The reported high and low market price of our ordinary shares on the Tel Aviv Stock Exchange during May 2012 was NIS 2.196 and NIS 1.253, respectively. The reported high and low market price of our ordinary shares on the NASDAQ Capital Market during May 2012 was US$0.65 and US$0.31, respectively.
The table below presents, for the periods indicated therein, the reported high and low market prices of our Series 4 Warrants on the TASE.
Tel Aviv Stock Exchange | | | | | | |
| | Price per share (NIS) | |
| | High | | | Low | |
2012 | | | | | | |
First quarter | | | 0.98 | | | | 0 | |
| | | | | | | | |
Monthly highs and lows | | | | | | | | |
May 2012 | | | 0.559 | | | | 0 | |
April 2012 | | | 0.349 | | | | 0 | |
March 2012 | | | 0.980 | | | | 0 | |
February 2012 | | | 0.969 | | | | 0.4 | |
For more information on the price range of our ordinary shares see Item 9 of our annual report on Form 20-F for the year ended December 31, 2011, incorporated by reference into this shelf offering report.
9.7 Expenses of the Offering
The aggregate amount that we will pay for consulting fees, underwriting fees and other expenses in connection with this offering is approximately NIS 330 thousand.
9.8 Incorporation of Certain Information by Reference
We are allowed to "incorporate by reference" the information we file with the Israel Securities Authority ("ISA") on the Magna system, which means that we can disclose important information to you by referring to those documents. Information incorporated by reference is considered to be part of this shelf offering report. We incorporate by reference the documents listed below:
| (A) | Our Annual Report on Form 20-F for the fiscal year ended December 31, 2011 filed with the ISA on the Magna system on April 30, 2012. |
| (B) | Our reports on Form 6-K filed with the ISA on the Magna system on May 7, 2012 (regarding Shai Beilis resignation), May 10, 2012 (regarding the NASDAQ notification letter), May 14, 2012 (regarding a new OEM agreement), June 3, 2012 (regarding Q1 2012 financial results), June 4, 2012 (regarding the first payment under the OEM agreement), June 6, 2012 (regarding an additional distribution agreement in the U.S.), June 11, 2012 (regarding the agreement with a financial advisor), and June 19, 2012 (regarding the negotiations regarding a potential acquisition transaction). |
As you read the above documents, you may find inconsistencies in information from one document to another.
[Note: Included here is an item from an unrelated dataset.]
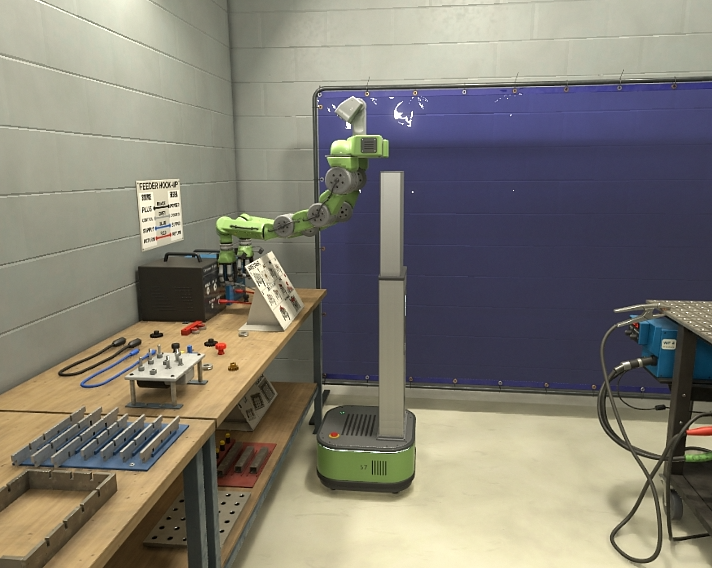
If you find inconsistencies between the documents and this shelf offering report, you should rely on the statements made in the most recent document. All information appearing in this shelf offering report is qualified in its entirety by the information and financial statements, including the notes thereto, contained in the documents incorporated by reference herein.
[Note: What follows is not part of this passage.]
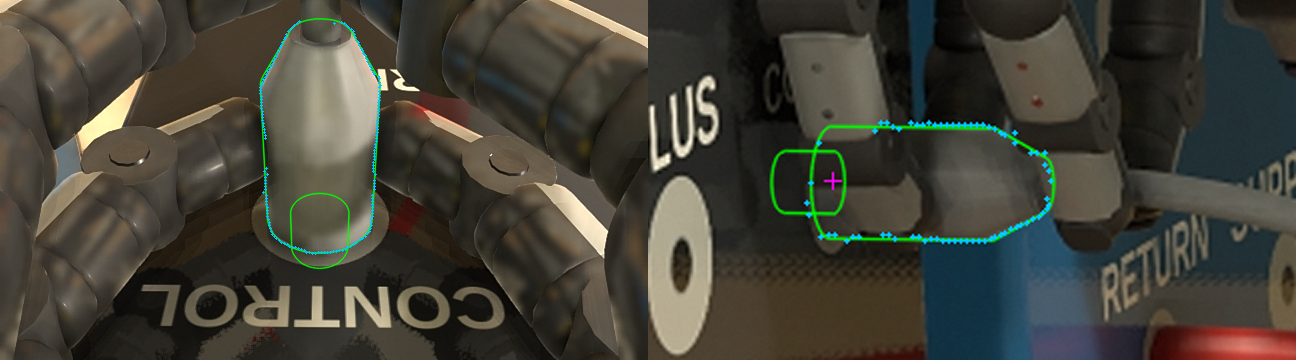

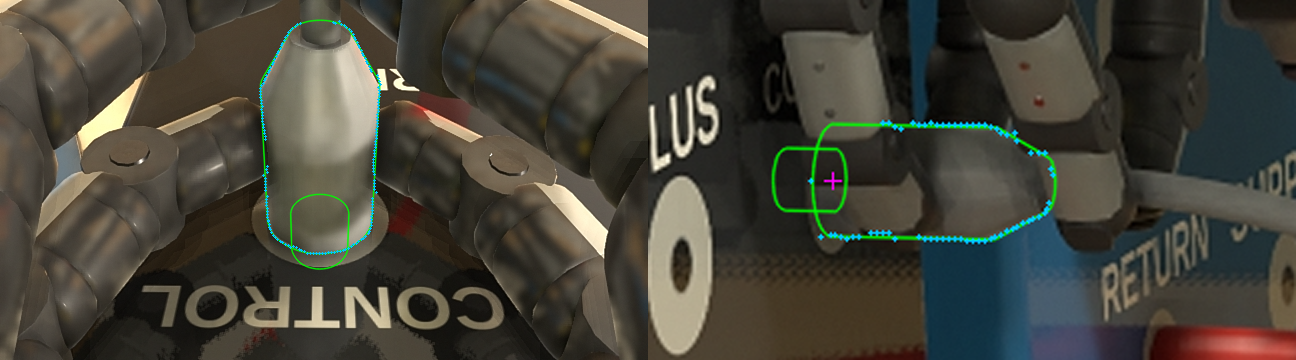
You may obtain a copy of any or all of these filings at no cost, by writing or telephoning us at the following address: D. Medical Industries Ltd., 3 Hasadna St Tirat Carmel 39026, Israel, telephone: +972.73.2507100, Attn: Mr. Amir Loberman.
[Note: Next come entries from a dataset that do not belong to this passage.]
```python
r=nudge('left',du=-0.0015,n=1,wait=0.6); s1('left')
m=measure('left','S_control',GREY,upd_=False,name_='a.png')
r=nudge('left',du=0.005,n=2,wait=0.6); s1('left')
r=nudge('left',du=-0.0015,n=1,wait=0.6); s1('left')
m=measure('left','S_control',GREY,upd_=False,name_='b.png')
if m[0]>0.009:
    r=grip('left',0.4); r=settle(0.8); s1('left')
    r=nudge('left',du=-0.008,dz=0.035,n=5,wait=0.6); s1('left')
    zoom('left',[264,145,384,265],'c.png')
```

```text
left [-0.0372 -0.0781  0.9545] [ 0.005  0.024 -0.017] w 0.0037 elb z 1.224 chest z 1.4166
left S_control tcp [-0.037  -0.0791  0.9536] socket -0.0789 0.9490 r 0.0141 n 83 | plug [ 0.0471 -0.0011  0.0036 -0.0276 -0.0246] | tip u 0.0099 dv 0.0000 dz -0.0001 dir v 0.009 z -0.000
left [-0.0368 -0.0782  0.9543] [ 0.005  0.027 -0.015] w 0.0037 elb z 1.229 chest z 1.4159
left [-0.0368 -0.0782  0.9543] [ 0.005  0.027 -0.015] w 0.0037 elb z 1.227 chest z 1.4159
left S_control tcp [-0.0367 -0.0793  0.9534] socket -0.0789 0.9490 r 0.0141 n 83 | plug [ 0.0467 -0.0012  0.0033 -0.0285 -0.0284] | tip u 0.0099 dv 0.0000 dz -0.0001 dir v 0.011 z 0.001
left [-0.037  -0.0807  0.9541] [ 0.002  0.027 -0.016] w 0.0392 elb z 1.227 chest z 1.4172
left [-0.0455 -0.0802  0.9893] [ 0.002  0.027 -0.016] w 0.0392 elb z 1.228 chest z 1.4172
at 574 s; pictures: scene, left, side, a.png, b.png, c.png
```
Our ordinary shares are listed on TASE. However, because our ordinary shares are also listed on The NASDAQ, we are exempt from certain of the reporting obligations specified in Chapter Six of the Israel Securities Law, 1968, that would otherwise be applicable to a company traded on TASE, provided that a copy of each report submitted in accordance with applicable United States law or NASDAQ rules is filed with the Israel Securities Authority, TASE and the Israeli Companies Registrar within the time specified under Israeli law.
9.9 Legal Matters
Certain legal matters with respect to this offering are being passed upon for us by Gross, Kleinhendler, Hodak, Halevy, Greenberg & Co.